С этими словами Харемхеб стал прохаживаться по зале. Он как бы решал, с чего начать. Аамеса терпеливо ждал, что скажет его друг, хотя уже и то, что было сказано, не прибавляло ему оптимизма.
– Думаю, фараон будет против ухода своих подданных из Египта.
– Что ты хочешь этим сказать?
Слова Харемхеба застали Аамесу врасплох. Он уже начал верить, что находится среди друзей, и не ждал услышать подобное.
– Аамеса, пойми меня правильно. Для меня ты как был, так и останешься истинным другом. Даже если бы ты не был послан богами, я сделал бы все, чтобы исполнить твою просьбу, но…
Харемхеб ненадолго замолчал, собираясь с мыслями.
– Ты сам прекрасно знаешь – власть фараона единолична, а все живущие в Египте – его рабы. Так было с незапамятных времен. Это – закон, и каждый рожденный здесь постигает его еще с молоком матери. Если я отпущу на свободу своих рабов без серьезной причины, это создаст прецедент. У многих общин возникнет желание поступить так же, и кто знает, к каким последствиям это может привести. Ни для кого не секрет, что я фараон не по праву рождения. Моя власть держится на моем авторитете. Весь Египет знает меня как сильного и бескомпромиссного правителя. И что подумают люди о твоем исходе?
– Фараон прав, – продолжил мысль Харемхеба Парамесу. – Сейчас в стране нет законного преемника, а желающих занять его место слишком много. Если мы дадим повод сомневаться в нашей силе, это может привести не только к потере власти, но и к гражданской войне.
В комнате опять наступила тишина. Аамеса внимательно всматривался в серьезные лица своих собеседников и чувствовал, что их опасения не напрасны. Но если это так, неужели цель пославшей его богини – гибель тысяч людей и упадок Египта?
– Я не знаю, что делать, – честно признался он.
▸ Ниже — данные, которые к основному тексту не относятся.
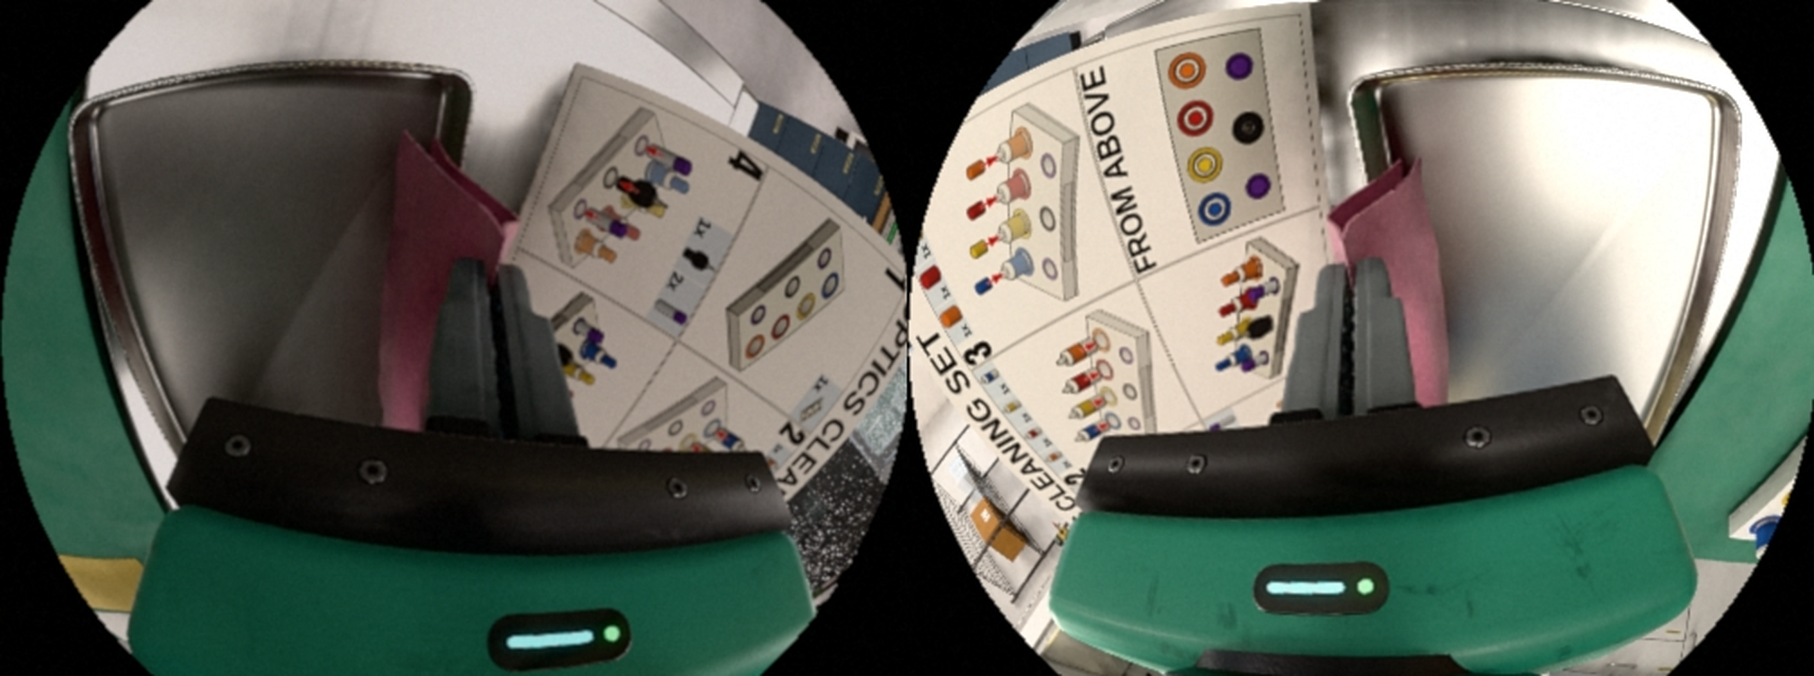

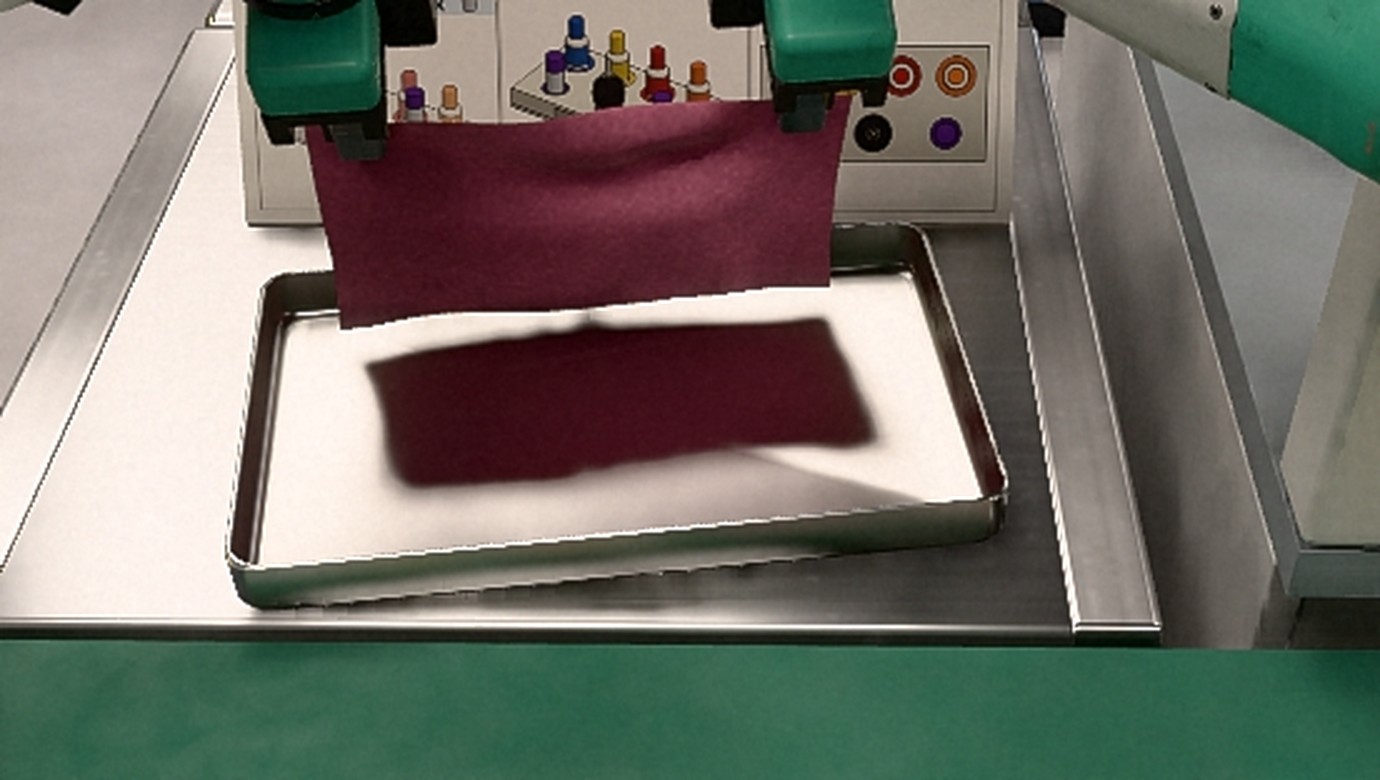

– Возможно, есть один способ, – неожиданно сказал Парамесу. Его лицо просветлело, а в глазах появился огонек.
– Тебе, многоуважаемый Аамеса, как и тебе, Харемхеб, для исполнения воли богов не хватает одного и того же. Повода. И повод этот должен быть настолько весомым, чтобы никто в Египте не усомнился в необходимости исхода семитских кланов.
– Это так, жрец, – согласился фараон, судя по интонации, не разделявший оптимизм своего советника. – Но где найти такой повод?
– А разве воля высших сил – недостаточная причина?
– Дорогой Парамесу, – вздохнул Аамеса, – о ней, кроме нас, никто не знает, и убедить людей в правдивости наших слов будет очень сложно.
– А мы и не будем убеждать. Воля богов священна, и не исполнивших ее ожидает кара. Это незыблемая истина и каждый из живущих знает об этом. Это закон.
– То есть ты предлагаешь во всеуслышание объявить волю богов и надеяться, что они подвергнут Египет казни за неверие?
– Почти. Только мы не будем надеяться на высшие силы.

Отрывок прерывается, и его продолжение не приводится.